Hence, my doing something I would not normally do and virtue signalling by bringing up my voluntary work. I am not entirely sure what I was thinking, but I think I wanted to signal agreement and empathy for the people she has met, as well as tacit support, in broad, non-committal terms, for her goals (“tacit support, in broad, non-committal terms”… I even sound like Sir Humphrey Appleby. Ugh).
***
On the way home I thought about my friends, and how I feel too liberal for some and too conservative for others. I thought about my shul, and how the rabbi would probably not approve of my voluntary work at a centre for non-Jewish (often Muslim) asylum seekers, even though the shul that runs the centre is Orthodox. I was in a Jewish part of London and, seeing the frum men and women, I thought as usual about wanting to have a frum wife, but in this context I wondered if it would be possible. After all, I could end up with a wife who liked my friends, but not my shul, or one who my rabbi would accept, but my friends would loathe. I remembered that E. was quite adamant about not being married by my rabbi when we were dating. At volunteering, I wondered if I would ever meet someone right for me. Sociologically, the Anglo-Jewish community is polarising into the Charedi (ultra-Orthodox) and the Jewishly unaffiliated and uninterested. Even the United Synagogue middle-of-the-road types are generally not frum enough for me any more.
***
I sometimes feel like a man of far too many parts, unable to really fit in anywhere. I want my wife to be someone I feel completely comfortable with and accepted by, but this seems impossible. Granted, that’s partly because I feel so ill at ease with myself, but even if I did like myself, it seems impossible for anyone else to accept me. And now I remember a friend who I opened up to a bit about my political thoughts who never responded to that email… did he simply overlook it or run out of time? Or was he shunning my views? He is at least still my friend, so he can’t have found them that obnoxious.
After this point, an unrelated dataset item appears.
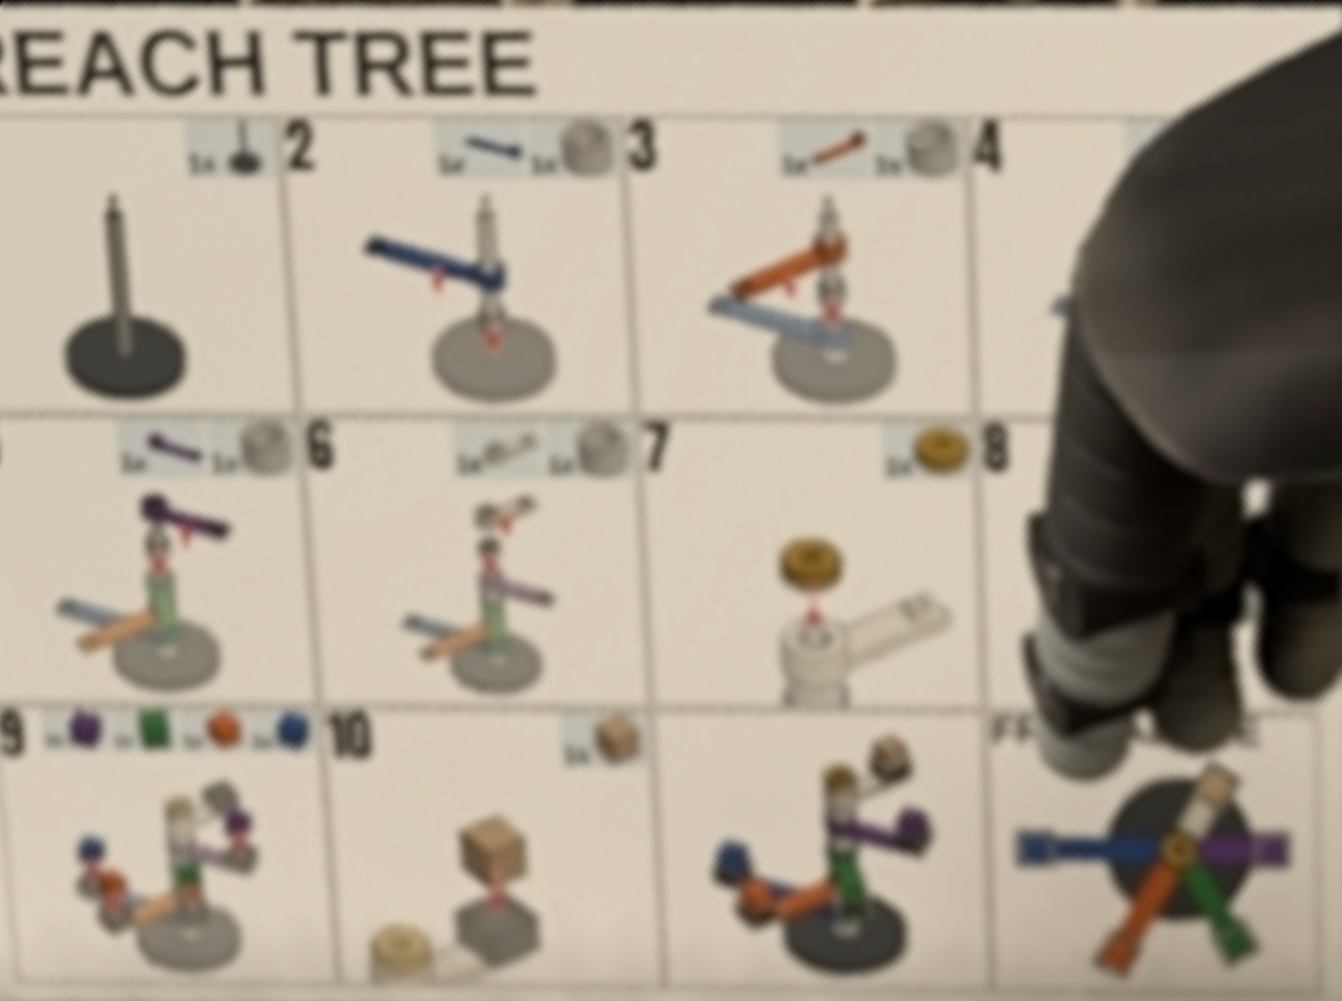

And, if it wasn’t nearly 2.00am, I could raise the Z word (‘Zionism’) which is a whole can of worms in itself. But I should get to bed.
***
Sigh. Writing this was supposed to help me calm down and sort out my thoughts before bed, but it has actually made me much more tense and anxious as well as more alert and not ready to sleep. I wish I just could be a normal person, with normal, straightforward views, rather than trying to make myself an outlier in every community of which I could vaguely be considered a member. And I wish I could accept that it’s possible for people to like me without their agreeing with every political, religious and cultural opinion I have.